When you look at emergency actions in all kinds of disasters, it's clear that practice and stress innoculation works. For gun folks, as Pax, indicated you really need to do it, if you claim the proactive protector role.
 
I have always said that I am not a security force, a policeman or anyones bodyguard. I will not chase purse snatchers, investigate odd happenings in dark alleys or stand between two fighting men.

Its pretty easy for me to know who the badguy is and who the goodguy is when I am the one being attacked. It is not so easy to understand what is happening when others are fighting.

If I felt like a innocent persons life would be forfit right here and right this second if I fail to act... I would act. That is a whole lot of certaintly that would likely be lacking in a situation that does not directly involve me.

Would I step out in front of a bus to save a small child chasing a ball? Yes
Would I chase a man with a gun who is running away from me? No
 
Pax, I understand that. I've actually sided in your favor on that same argument as well, with a discussion in my personal life. To someone.

That still doesn't answer it for me. Why does the majority of people like us, always think if we don't get navy seal style training, our techniques are inadequate against criminals? They're countless cases of that not being true. And average joes taking them on.

I understand that they're on the offensive and we're on the defensive. The hunted if you will.

I think people who carry understand and should get a little more credit than they do. I appreciate a regular citizen that carries.

The way they're spoken off is like they're more liable to shoot themselves or something.

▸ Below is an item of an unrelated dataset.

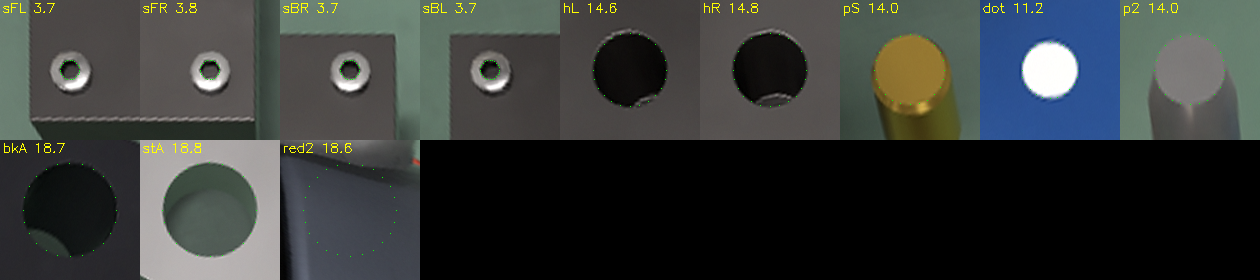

I'm not saying they're immaculate. Obviously that training where you pay money is better than non. But let's me realistic. They're not perfectly defenseless.
 
Realistically, a huge majority of the times when a private citizen uses a gun in self-defense, they never have to fire a single shot. Sometimes they don't even have to draw the gun, just be confident and move as if they might have a gun. That's the reality.

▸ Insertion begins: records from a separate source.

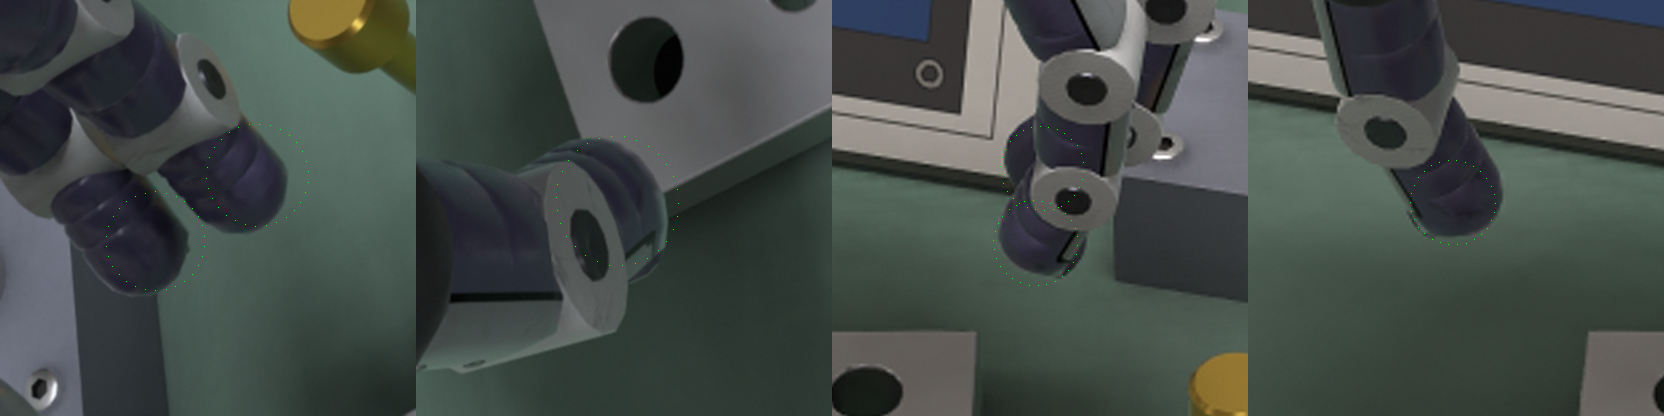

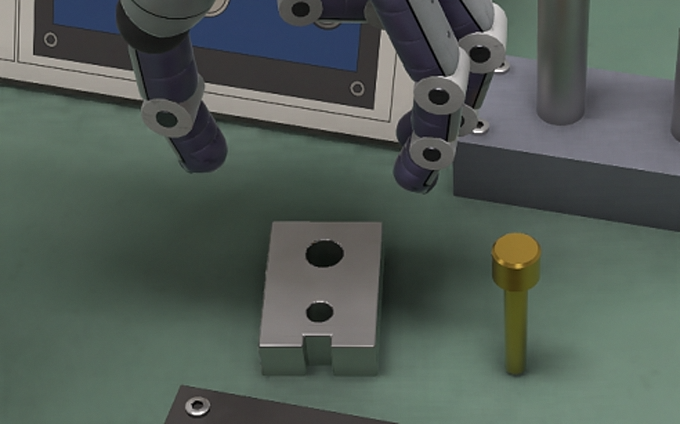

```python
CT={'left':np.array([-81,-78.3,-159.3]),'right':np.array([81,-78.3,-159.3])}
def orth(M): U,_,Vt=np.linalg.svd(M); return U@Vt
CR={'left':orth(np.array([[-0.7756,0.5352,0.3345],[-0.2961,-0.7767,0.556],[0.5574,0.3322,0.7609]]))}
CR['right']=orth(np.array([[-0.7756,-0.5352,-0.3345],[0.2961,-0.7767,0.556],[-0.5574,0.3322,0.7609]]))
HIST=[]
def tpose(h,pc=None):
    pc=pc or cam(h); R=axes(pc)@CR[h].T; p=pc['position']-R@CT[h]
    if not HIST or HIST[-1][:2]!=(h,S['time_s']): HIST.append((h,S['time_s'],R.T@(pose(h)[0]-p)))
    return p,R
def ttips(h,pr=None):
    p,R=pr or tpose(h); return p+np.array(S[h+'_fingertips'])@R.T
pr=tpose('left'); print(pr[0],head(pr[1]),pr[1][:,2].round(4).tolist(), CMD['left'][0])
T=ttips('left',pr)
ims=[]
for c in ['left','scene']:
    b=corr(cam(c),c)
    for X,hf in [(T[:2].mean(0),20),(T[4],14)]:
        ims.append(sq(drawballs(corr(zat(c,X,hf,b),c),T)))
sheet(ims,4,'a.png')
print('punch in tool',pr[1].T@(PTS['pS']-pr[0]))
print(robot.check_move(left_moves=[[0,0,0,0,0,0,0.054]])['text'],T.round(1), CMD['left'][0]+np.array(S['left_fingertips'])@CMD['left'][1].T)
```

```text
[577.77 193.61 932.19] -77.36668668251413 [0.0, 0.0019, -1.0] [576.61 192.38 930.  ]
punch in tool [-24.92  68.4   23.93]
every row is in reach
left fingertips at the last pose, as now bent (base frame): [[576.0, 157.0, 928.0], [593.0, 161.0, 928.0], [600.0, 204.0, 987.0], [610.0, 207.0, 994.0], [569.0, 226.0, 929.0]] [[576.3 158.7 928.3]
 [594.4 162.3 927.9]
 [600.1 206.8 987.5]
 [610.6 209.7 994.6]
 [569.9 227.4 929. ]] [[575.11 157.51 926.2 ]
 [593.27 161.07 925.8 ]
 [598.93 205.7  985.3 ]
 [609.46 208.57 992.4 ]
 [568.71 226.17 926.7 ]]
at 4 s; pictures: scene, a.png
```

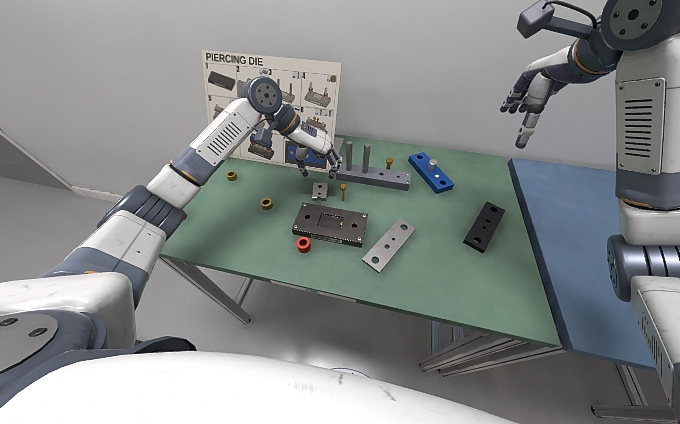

It's also true that the majority of people who defend themselves successfully by shooting never had any training at all.

But ...

People with training are better prepared to cope with the rare extremes than people without training. And it's the rare extremes we're talking about here: shots at a distant, moving target that is surrounded by innocents in an overwhelming, quickly-changing environment.

For example: Nick Meli did the right thing. He's a smart man and yes, a hero, for trying to save lives at the Clackamas Mall, but also for knowing and respecting his own limits. He'd be more of a hero if he could have dropped that scumbag. Perhaps he could have done so if he had known that he could go down to one knee to change the angle, making it safer to take that shot -- or if he'd had a little more well-trained confidence in his own skills. (I wasn't there, and am going solely by the interview of him that I saw on YouTube, and maybe my suggested fixes would not have worked for some reason I can't picture right now; but it's most probable that Meli didn't think to change the angle because nobody had ever taught him how to do so. Few people think creatively under that kind of stress, and I take nothing away from his courage in trying to intervene or from his wisdom in holding fire.)

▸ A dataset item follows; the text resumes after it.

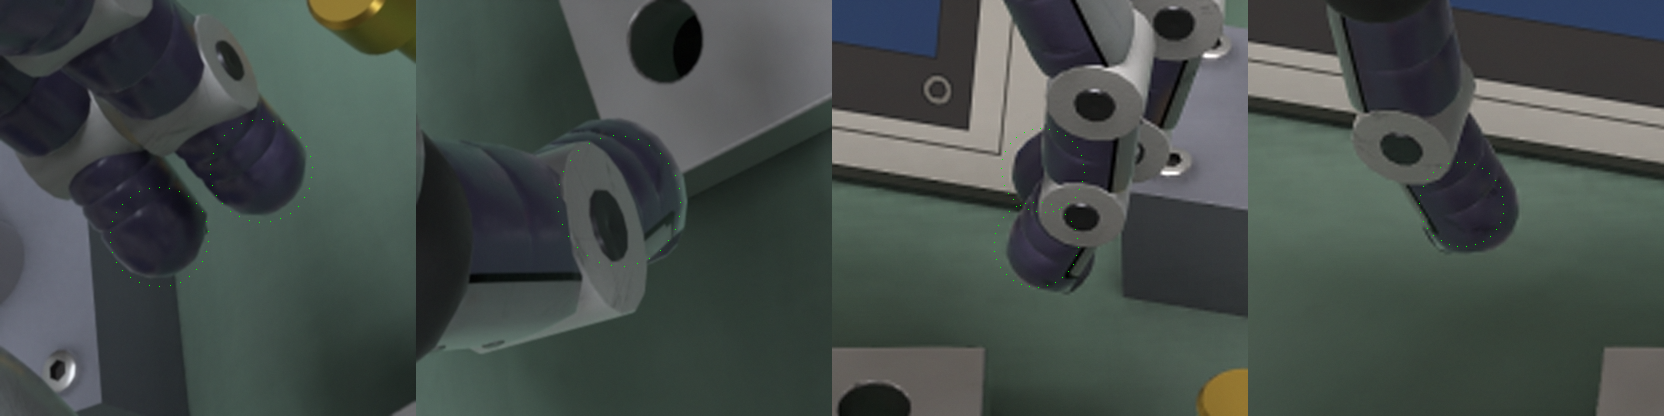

Another example: in multiple interviews, the story changed several times, but I think it's safe to say that Dan McKown would almost certainly have done better during the Tacoma Mall shooting if he had the training that allowed him to know that his actions would be legal, and enough confidence in his shooting skills to use his firearm to solve that deadly situation. Again, he's a hero and I take nothing away from that. I simply say that this brave man would almost certainly have done better if he had training than he did without it.

Anyway, my point is that while most incidents can be resolved without a gun, and most incidents that require a gun can be resolved without shooting, and most incidents that require shooting don't require a very high level of skill -- but incidents that involve multiple intended victims in a crowded public area and an active killer on the loose are different. They are incredibly rare, but they do require a higher level of skill and confidence to resolve successfully. That's why, if you're the type of person who absolutely would act to intervene in a situation like this, you should seek training to give yourself that level of skill and well-placed confidence.

pax
 
Constantine said:
...Why does the majority of people like us, always think if we don't get navy seal style training, our techniques are inadequate against criminals? They're countless cases of that not being true. And average joes taking them on....
As far as the "average Joe" successfully using a gun in self defense, in those cases whatever skills he had were sufficient to solve his particular problem. If his problem had been different, who can say? And we also seem to have very little data on defensive failures by private citizens, although we probably have some decent data for law enforcement.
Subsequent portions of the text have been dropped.